Victoria roommates’ belongings damaged or missing in moving truck crash

CHEK

For Shannon Bent and Taylor Odgers, moving was supposed to offer a fresh start. A new job in a new province had the two Victoria-based roommates packing up their lives on Vancouver Island into boxes in February.

The two friends were told it’d take four to six weeks for the movers to get their belongings from Victoria to Toronto. As of April, they’re still missing items like family heirlooms and important documents.

“It had been a full 10 days after the accident until they notified us of what was going on. They gave us an accident incident report number but no further information,” said Odgers.

Cargo Movers, the company they’d hired to move their personal items, had been involved in a fatal accident just a few hours outside Thunder Bay. Ontario Provincial Police are not releasing details on the victim.

“We are…suffering as a company,” Cargo Movers told CHEK News in a statement.

During the police investigation, the roommates say their belongings sat on the side of a snowy highway for 10 days, before some of their items were salvaged and stored outside at a nearby tow truck yard. Many priceless items though, were missing.

“My baby blanket, like a quilt that my grandma knitted me, family photos, all our legal documents,” said Bent. “I know Taylor had her birth certificate and her social insurance card. I had mine as well.”

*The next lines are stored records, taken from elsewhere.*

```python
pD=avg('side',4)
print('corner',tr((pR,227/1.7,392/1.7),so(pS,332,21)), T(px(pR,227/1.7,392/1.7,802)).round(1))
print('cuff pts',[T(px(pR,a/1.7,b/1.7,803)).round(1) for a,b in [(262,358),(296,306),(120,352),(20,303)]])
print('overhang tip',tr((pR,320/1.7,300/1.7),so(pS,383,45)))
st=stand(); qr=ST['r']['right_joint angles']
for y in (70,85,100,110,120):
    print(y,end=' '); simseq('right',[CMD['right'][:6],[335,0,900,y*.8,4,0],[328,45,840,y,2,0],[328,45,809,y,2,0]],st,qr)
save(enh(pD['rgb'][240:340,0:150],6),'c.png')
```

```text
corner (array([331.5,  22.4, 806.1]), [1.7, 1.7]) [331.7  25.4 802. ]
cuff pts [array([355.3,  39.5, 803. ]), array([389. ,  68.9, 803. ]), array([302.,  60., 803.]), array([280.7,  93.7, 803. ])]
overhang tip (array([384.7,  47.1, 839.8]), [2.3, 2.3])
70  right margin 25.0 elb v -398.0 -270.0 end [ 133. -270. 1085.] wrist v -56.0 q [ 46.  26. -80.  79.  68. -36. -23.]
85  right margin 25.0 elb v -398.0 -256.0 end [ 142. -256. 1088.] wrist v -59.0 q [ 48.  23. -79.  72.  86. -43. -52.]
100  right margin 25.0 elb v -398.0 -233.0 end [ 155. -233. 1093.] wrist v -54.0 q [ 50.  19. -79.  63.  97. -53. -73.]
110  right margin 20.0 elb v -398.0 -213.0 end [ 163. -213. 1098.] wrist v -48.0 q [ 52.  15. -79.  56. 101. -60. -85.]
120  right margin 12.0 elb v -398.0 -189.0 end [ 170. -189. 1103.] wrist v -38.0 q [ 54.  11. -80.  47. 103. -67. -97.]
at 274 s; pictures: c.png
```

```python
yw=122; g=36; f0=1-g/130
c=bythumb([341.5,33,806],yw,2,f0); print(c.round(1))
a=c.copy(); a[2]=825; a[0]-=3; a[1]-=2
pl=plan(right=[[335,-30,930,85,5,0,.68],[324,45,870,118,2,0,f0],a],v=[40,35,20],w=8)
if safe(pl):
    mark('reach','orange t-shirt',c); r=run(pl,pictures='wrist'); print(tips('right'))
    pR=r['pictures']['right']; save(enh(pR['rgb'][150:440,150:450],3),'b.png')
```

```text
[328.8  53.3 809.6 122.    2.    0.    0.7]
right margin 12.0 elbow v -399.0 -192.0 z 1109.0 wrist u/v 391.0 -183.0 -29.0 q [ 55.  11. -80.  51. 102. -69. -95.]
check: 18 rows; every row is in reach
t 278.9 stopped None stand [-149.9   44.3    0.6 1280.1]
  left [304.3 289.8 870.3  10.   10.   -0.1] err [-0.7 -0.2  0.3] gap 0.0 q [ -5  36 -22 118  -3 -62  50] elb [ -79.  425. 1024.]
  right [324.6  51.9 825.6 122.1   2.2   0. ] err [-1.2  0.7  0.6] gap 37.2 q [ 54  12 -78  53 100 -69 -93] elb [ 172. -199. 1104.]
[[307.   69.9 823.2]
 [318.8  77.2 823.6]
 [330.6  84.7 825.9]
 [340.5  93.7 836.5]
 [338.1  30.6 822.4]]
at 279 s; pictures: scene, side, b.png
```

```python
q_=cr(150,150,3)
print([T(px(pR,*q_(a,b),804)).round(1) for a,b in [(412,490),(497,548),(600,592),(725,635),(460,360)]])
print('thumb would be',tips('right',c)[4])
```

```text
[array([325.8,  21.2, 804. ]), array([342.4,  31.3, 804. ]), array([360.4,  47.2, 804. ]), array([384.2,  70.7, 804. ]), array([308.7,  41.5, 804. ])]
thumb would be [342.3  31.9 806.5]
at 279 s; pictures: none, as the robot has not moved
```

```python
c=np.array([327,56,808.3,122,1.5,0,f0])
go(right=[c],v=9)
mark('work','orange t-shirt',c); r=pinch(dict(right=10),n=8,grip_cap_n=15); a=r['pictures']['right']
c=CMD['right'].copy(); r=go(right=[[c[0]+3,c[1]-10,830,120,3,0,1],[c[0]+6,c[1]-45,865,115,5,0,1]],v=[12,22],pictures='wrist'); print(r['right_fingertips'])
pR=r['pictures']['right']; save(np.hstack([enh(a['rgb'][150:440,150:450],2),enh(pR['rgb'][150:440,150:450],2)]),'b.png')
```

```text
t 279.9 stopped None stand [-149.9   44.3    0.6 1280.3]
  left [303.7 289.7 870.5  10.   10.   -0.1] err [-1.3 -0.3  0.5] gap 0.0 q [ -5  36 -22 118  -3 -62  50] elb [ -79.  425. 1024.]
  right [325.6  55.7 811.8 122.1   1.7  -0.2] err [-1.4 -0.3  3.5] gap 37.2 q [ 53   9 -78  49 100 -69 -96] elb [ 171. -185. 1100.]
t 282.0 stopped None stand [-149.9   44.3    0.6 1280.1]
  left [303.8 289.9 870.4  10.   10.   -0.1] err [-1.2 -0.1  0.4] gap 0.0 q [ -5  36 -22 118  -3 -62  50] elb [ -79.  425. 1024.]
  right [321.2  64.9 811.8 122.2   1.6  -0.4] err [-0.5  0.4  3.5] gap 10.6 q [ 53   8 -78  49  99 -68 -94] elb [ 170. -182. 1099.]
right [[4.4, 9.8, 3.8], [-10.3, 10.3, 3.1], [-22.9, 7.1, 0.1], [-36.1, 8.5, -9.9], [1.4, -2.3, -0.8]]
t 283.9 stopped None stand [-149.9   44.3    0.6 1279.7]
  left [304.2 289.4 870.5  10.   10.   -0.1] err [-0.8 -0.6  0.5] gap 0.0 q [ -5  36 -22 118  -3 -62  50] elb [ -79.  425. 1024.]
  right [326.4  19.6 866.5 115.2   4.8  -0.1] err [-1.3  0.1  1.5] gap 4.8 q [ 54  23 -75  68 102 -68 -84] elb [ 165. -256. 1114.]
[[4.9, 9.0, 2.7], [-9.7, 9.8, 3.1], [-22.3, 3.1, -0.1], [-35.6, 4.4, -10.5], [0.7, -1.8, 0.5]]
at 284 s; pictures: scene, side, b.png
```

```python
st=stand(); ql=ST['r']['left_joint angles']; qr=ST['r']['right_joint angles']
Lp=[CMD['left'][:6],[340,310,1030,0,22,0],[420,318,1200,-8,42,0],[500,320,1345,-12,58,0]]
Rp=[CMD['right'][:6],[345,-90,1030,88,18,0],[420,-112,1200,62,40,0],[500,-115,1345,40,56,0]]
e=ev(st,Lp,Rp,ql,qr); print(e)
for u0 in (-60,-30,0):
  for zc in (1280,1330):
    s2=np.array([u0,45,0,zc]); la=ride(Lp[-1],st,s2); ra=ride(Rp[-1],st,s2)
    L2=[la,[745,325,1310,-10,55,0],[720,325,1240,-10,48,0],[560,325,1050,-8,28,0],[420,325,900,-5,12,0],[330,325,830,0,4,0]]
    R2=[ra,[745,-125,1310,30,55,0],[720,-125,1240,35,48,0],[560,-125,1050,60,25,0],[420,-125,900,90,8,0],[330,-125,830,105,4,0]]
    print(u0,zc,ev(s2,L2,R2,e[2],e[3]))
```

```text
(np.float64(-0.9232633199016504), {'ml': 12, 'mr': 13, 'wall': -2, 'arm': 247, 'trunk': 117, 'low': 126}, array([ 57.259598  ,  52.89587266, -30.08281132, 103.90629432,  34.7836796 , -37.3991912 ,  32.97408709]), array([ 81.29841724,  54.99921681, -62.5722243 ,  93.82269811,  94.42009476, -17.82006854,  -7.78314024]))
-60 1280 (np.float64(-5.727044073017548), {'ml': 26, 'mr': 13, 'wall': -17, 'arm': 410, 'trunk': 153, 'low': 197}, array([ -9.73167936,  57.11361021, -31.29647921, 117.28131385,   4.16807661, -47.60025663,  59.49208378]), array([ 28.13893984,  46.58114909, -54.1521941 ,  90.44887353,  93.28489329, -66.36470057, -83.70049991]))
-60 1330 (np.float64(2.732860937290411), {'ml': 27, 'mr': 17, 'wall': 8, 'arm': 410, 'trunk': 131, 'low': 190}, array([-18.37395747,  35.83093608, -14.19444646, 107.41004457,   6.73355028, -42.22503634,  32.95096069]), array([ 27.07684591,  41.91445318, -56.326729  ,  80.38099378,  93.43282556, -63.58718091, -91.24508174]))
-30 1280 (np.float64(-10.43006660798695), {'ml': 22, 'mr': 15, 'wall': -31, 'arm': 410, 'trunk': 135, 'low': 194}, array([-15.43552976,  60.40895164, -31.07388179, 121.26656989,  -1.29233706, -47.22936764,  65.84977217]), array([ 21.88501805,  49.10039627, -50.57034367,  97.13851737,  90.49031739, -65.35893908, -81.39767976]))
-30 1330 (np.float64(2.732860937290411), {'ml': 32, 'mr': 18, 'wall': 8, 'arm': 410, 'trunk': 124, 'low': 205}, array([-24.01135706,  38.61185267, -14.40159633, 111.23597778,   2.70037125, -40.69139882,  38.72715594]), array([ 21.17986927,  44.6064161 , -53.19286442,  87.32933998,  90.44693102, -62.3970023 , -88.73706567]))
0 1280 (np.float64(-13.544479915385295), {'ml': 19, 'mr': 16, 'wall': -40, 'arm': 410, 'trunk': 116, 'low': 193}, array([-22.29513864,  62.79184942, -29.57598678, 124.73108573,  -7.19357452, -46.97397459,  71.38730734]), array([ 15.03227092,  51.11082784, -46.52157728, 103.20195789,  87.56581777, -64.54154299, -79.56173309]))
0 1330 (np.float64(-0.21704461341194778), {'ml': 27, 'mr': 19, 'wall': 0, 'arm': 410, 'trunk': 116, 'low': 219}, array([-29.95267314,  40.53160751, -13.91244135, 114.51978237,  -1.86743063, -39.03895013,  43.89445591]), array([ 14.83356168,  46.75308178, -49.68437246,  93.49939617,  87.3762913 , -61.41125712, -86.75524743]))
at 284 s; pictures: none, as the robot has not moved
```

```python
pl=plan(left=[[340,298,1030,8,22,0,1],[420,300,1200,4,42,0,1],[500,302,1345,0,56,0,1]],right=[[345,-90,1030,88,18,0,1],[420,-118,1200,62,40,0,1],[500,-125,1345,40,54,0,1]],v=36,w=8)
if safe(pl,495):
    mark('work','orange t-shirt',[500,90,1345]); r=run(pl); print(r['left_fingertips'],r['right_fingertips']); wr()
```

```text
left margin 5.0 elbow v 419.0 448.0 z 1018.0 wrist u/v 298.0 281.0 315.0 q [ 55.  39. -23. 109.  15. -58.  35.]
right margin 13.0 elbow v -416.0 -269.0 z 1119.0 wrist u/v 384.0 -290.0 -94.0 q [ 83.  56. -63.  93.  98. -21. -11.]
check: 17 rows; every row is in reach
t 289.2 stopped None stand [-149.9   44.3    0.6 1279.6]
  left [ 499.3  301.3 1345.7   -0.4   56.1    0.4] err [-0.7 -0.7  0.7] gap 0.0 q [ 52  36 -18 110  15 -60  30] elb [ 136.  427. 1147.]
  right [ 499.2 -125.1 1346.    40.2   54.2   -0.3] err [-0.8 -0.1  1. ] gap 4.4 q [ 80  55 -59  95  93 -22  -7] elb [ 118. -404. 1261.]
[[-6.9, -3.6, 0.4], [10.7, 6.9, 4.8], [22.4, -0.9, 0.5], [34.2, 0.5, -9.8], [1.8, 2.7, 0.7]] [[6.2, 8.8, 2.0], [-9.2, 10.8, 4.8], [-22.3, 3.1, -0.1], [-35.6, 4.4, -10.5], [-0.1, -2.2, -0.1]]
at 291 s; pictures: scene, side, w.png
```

They estimate the value of their belongings totals around $200,000. Odgers and Bent signed a standard insurance policy, but they’re told it doesn’t cover missing or damaged items. When they asked the company for a refund, they say the company declined, saying the move was 95 per cent completed.

“They’re not taking a lot of accountability for it, or even communicating it with us, or giving us a straight answer,” said Odgers.

Albertan-based Cargo Movers didn’t answer any of CHEK News’ questions, instead telling us in an email they didn’t believe CHEK has any “jurisdiction covering this” and that “Future communication…will be ignored.”

For Bent and Odgers it’s an extremely difficult situation: trying to navigate compensation in the midst of a tragedy.

With their belongings gone they don’t know what the future holds but they do know they want to warn others about purchasing proper insurance, especially when it’s for coverage of everything you own.